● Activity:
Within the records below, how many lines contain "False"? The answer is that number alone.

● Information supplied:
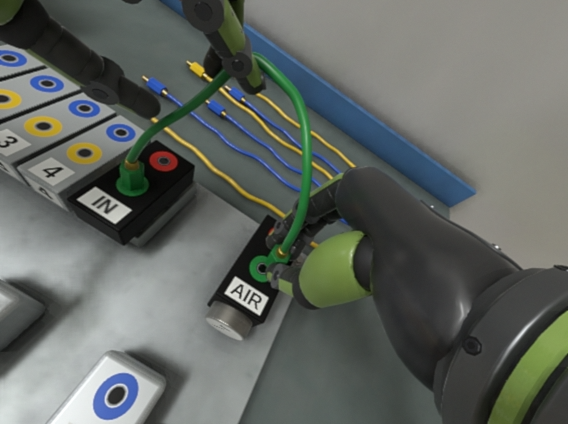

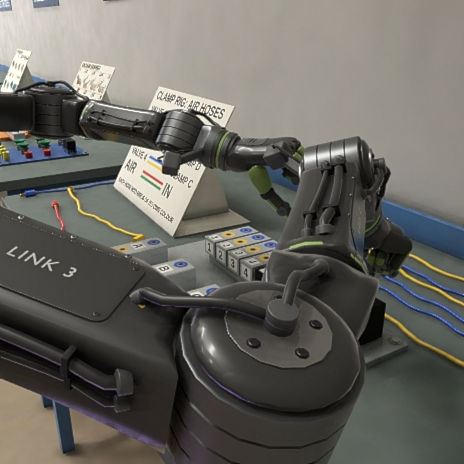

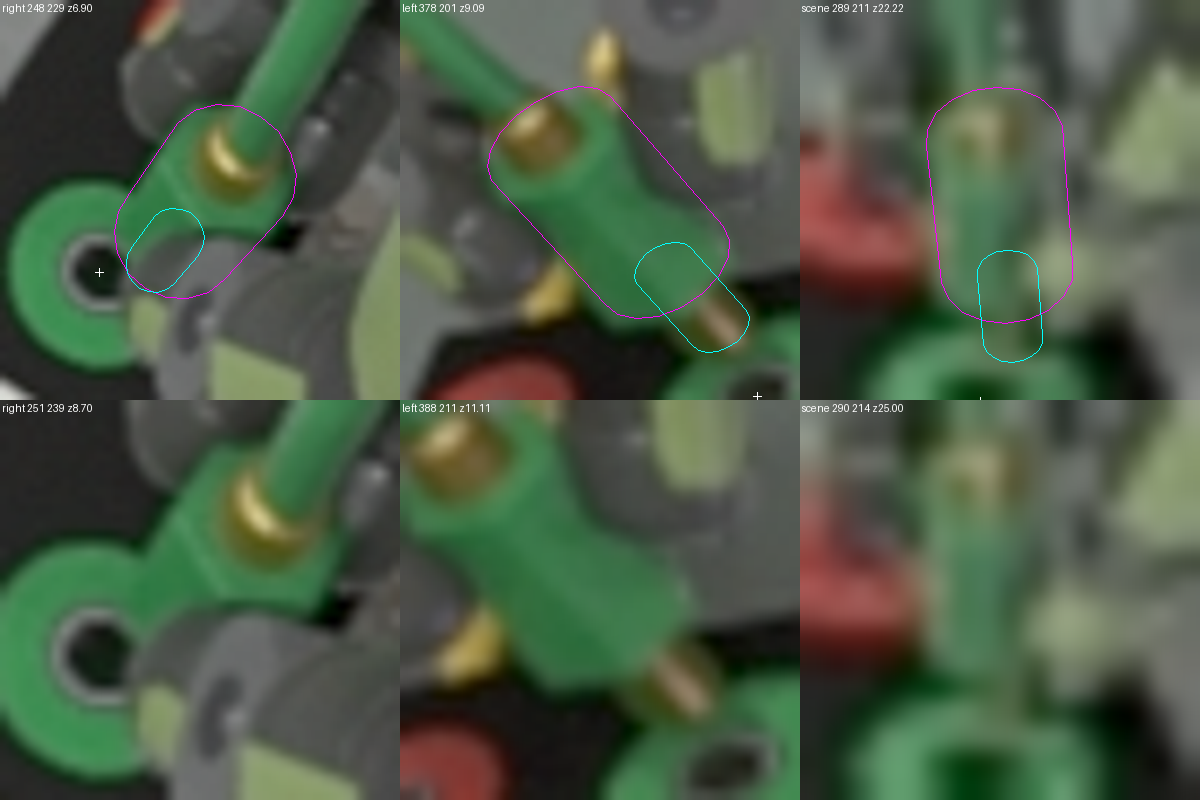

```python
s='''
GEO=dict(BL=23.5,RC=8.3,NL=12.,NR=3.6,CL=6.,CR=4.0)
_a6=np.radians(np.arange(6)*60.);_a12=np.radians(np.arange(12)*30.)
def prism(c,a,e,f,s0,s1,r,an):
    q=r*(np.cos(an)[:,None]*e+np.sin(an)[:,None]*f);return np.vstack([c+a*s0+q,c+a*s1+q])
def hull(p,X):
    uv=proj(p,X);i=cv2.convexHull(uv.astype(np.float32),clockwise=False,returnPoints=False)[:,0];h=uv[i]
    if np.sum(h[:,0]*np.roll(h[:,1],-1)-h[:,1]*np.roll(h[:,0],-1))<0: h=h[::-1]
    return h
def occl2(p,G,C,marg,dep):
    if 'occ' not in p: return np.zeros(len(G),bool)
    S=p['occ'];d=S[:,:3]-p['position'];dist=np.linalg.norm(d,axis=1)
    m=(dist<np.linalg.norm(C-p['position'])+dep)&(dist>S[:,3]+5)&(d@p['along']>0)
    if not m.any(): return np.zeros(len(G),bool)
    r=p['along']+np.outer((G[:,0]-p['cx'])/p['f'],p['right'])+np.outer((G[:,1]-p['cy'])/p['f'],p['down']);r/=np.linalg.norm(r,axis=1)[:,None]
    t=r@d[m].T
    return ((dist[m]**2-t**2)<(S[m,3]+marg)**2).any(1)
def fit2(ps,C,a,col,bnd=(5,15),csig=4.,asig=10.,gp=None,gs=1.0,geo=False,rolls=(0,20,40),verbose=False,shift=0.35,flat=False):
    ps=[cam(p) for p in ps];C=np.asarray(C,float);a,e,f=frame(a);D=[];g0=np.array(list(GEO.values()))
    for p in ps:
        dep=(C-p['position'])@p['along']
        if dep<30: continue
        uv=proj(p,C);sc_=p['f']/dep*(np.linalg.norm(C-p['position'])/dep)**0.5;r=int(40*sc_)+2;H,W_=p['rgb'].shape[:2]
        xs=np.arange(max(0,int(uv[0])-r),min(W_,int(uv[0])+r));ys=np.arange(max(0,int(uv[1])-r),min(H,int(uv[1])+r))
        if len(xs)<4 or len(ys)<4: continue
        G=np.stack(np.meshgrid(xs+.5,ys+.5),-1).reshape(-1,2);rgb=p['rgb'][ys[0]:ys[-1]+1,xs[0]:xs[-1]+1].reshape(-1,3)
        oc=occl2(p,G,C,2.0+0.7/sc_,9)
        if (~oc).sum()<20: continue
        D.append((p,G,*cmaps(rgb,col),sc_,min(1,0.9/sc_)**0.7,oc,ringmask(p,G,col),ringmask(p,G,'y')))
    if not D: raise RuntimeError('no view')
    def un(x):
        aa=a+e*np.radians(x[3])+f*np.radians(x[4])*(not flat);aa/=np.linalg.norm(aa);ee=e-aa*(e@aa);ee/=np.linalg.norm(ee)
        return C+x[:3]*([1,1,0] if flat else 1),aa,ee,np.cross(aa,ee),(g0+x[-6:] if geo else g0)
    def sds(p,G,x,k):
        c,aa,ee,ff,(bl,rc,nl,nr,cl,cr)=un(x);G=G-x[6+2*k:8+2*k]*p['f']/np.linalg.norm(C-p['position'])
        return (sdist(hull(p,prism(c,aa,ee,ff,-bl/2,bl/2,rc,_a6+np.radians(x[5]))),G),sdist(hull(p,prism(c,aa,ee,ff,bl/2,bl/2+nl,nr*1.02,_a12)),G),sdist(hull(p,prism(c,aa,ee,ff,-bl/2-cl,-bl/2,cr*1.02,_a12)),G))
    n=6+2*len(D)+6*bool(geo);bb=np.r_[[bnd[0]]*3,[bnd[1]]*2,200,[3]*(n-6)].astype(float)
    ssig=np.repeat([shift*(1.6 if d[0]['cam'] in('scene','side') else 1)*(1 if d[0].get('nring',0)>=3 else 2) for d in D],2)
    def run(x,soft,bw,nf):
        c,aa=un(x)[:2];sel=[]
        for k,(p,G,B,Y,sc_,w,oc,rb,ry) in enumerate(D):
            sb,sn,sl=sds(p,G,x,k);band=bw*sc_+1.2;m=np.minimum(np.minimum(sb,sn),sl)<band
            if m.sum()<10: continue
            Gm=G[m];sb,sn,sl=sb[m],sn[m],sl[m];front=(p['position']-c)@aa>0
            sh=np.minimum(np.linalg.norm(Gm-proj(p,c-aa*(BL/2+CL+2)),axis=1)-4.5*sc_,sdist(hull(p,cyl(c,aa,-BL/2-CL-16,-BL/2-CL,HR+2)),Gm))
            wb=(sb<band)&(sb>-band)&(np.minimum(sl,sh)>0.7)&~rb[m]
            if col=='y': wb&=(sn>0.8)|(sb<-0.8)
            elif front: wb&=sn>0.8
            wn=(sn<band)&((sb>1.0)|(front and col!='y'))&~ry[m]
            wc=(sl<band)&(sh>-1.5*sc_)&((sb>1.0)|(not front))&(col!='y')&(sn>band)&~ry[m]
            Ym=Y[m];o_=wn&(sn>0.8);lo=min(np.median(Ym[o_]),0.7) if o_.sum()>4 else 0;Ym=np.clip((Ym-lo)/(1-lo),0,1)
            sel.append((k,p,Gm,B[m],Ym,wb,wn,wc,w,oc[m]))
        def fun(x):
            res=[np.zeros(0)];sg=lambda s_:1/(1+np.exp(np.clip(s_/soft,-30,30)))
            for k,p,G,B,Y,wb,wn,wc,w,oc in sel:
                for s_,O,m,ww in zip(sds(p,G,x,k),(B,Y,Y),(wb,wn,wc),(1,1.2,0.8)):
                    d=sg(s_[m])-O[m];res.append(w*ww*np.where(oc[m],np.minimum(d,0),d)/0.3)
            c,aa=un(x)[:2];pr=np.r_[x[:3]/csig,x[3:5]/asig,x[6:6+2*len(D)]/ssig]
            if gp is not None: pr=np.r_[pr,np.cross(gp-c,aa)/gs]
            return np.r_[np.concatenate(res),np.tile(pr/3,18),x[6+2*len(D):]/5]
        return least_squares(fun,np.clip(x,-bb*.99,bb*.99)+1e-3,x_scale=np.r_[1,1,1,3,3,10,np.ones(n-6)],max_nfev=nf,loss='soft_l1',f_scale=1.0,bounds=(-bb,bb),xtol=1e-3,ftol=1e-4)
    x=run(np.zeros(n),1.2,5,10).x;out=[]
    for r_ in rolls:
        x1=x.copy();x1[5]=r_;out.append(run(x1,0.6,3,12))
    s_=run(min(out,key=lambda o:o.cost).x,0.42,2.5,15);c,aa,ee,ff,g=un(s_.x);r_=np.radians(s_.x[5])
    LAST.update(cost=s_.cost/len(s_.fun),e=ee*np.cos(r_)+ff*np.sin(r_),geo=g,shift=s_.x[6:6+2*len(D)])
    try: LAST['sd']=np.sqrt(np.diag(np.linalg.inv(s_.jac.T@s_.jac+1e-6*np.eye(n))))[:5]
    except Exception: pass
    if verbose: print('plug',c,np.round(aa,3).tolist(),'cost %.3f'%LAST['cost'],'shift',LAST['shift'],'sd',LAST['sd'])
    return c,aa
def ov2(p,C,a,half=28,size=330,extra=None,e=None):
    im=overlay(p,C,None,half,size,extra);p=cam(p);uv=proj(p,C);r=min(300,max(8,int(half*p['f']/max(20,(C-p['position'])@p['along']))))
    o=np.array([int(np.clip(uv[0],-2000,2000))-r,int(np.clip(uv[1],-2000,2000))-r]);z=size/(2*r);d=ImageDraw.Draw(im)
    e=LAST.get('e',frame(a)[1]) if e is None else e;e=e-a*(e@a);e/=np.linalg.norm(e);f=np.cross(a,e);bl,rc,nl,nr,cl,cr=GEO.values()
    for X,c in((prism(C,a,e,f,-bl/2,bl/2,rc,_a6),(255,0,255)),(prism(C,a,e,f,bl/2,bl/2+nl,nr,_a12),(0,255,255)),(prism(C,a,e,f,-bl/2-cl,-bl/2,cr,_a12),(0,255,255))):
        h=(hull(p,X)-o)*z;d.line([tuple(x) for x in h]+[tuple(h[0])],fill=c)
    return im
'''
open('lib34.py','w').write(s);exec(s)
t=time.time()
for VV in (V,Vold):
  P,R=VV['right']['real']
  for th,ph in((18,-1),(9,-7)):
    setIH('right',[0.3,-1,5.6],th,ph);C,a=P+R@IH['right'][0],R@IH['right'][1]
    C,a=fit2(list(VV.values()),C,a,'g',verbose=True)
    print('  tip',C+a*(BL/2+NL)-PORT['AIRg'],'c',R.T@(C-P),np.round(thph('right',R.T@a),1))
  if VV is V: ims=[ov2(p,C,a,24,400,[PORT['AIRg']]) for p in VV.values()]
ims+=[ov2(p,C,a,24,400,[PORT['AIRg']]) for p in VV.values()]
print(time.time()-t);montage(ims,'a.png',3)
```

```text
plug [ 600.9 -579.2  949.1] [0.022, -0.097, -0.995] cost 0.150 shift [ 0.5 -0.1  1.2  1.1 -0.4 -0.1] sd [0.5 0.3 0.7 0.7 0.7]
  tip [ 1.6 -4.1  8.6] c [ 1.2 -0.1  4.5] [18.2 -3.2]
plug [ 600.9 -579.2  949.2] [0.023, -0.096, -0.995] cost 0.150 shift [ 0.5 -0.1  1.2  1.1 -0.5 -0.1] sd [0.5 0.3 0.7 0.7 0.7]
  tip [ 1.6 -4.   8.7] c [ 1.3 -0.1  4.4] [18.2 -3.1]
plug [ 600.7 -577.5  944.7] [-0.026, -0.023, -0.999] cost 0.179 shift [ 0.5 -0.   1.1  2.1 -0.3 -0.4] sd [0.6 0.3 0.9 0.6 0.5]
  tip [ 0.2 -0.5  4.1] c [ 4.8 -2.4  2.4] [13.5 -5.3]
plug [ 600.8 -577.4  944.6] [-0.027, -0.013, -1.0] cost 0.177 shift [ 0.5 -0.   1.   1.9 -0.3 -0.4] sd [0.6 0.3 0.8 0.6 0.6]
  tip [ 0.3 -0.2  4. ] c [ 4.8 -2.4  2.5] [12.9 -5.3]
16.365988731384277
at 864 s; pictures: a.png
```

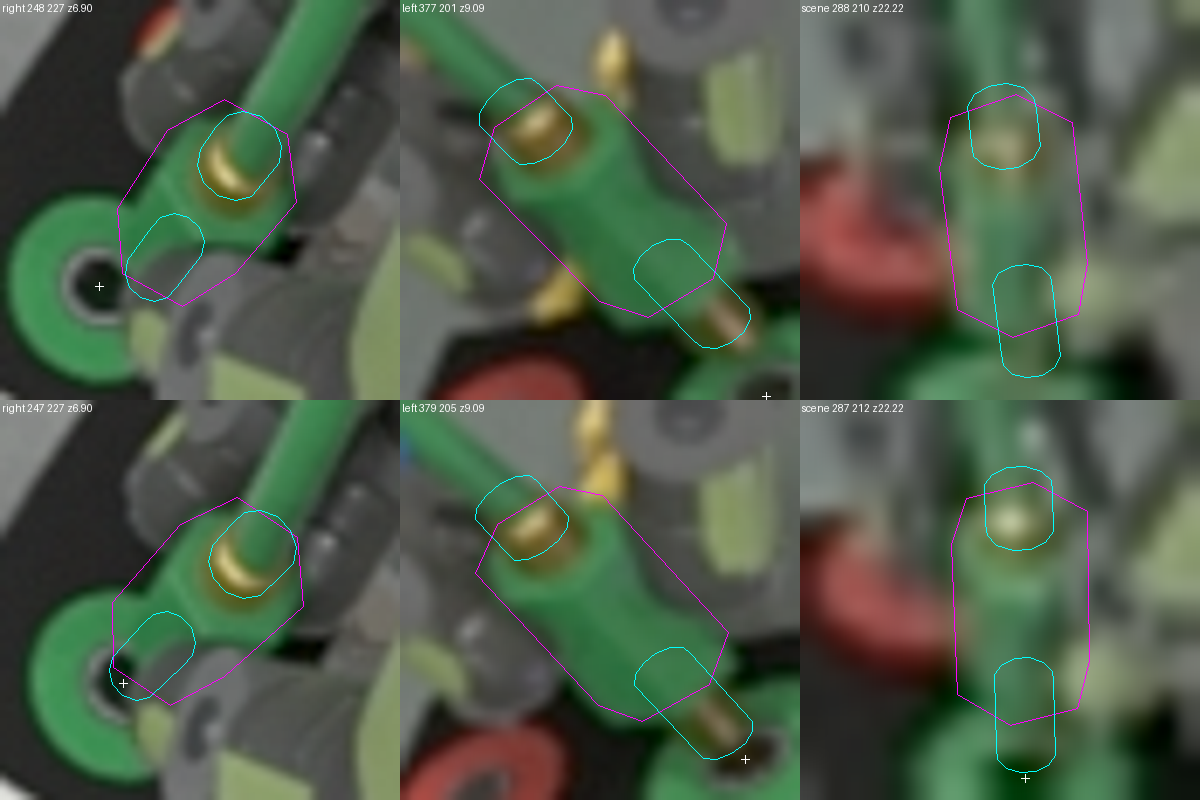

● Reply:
2